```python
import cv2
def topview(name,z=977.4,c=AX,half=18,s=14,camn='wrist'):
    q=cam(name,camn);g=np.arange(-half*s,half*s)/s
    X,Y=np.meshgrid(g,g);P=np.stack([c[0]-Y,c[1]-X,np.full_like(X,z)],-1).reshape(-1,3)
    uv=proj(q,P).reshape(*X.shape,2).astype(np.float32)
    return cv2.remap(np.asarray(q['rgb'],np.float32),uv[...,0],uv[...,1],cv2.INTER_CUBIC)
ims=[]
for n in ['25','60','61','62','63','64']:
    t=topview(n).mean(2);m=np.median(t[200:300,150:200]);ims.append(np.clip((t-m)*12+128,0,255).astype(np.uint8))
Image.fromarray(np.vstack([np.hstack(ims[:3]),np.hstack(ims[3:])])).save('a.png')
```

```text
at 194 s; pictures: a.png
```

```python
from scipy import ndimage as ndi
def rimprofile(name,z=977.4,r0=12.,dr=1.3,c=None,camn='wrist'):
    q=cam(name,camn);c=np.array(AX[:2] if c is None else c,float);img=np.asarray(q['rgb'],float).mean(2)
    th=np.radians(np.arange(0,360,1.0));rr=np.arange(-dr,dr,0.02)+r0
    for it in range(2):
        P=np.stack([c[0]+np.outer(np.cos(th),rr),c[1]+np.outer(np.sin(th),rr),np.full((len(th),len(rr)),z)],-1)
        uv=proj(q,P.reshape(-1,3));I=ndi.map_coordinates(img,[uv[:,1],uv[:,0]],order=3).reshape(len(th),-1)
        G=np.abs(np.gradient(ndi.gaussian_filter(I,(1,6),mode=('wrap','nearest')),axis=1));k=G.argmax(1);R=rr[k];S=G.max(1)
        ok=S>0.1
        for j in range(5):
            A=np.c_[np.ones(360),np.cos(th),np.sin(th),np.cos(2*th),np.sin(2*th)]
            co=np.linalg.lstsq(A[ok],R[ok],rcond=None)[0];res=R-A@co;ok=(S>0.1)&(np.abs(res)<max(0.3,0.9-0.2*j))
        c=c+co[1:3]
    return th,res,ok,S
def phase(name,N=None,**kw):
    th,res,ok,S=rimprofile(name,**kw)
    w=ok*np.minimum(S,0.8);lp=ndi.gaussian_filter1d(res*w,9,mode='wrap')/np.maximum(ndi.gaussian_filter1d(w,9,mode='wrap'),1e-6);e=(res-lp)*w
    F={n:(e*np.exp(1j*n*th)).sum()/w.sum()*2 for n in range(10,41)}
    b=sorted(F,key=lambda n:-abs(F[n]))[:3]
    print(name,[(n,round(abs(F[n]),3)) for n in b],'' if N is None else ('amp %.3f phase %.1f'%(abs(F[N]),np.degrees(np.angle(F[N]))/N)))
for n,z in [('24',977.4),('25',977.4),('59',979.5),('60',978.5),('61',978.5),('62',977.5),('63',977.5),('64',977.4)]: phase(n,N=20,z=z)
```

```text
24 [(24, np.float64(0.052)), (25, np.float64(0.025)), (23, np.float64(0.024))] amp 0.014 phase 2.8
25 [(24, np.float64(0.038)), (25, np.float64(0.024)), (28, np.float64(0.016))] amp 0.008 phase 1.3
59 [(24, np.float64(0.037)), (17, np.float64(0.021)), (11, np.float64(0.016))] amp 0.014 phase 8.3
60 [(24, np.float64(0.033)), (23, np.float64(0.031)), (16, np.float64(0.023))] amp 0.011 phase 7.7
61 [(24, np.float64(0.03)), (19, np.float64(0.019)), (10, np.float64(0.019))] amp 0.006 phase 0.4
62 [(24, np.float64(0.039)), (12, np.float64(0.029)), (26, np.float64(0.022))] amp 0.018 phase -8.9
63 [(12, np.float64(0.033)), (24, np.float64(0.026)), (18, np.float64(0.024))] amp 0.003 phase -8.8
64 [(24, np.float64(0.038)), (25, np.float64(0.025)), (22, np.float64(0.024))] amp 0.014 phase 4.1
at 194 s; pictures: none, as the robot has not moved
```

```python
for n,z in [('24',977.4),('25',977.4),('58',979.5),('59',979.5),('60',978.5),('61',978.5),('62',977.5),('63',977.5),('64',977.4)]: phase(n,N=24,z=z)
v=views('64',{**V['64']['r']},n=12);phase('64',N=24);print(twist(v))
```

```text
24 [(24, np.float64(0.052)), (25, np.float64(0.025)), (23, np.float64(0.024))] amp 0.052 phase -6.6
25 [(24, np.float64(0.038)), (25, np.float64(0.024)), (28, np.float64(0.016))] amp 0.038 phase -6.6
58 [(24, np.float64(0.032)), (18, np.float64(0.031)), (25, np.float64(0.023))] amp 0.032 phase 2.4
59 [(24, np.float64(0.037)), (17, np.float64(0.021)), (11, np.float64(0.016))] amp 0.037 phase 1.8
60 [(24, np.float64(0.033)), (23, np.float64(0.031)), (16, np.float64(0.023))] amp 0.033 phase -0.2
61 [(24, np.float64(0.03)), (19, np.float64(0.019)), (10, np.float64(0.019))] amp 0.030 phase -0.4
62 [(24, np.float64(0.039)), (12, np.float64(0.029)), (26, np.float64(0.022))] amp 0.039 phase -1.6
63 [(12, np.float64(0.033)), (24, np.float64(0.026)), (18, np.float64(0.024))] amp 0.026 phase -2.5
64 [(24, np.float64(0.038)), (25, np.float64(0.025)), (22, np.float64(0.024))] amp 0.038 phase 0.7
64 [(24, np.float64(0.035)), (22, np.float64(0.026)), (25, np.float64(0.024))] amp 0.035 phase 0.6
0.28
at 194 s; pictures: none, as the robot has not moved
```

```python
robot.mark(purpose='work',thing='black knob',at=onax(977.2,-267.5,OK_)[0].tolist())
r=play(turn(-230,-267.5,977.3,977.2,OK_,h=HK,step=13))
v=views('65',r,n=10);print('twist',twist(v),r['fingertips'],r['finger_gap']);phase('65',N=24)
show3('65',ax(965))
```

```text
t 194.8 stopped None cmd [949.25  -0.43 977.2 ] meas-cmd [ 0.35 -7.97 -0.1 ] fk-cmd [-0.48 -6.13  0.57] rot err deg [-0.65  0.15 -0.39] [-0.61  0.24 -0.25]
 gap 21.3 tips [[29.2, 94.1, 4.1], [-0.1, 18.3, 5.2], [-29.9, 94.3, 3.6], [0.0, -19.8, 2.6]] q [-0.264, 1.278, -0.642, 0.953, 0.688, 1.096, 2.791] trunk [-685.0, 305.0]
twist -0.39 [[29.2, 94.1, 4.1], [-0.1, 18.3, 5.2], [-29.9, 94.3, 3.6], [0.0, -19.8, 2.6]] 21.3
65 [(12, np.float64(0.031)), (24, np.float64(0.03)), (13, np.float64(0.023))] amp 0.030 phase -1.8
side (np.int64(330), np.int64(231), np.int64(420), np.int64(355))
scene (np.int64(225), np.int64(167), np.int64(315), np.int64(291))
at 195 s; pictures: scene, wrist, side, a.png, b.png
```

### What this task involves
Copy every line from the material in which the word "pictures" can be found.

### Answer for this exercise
at 194 s; pictures: a.png
at 194 s; pictures: none, as the robot has not moved
at 194 s; pictures: none, as the robot has not moved
at 195 s; pictures: scene, wrist, side, a.png, b.png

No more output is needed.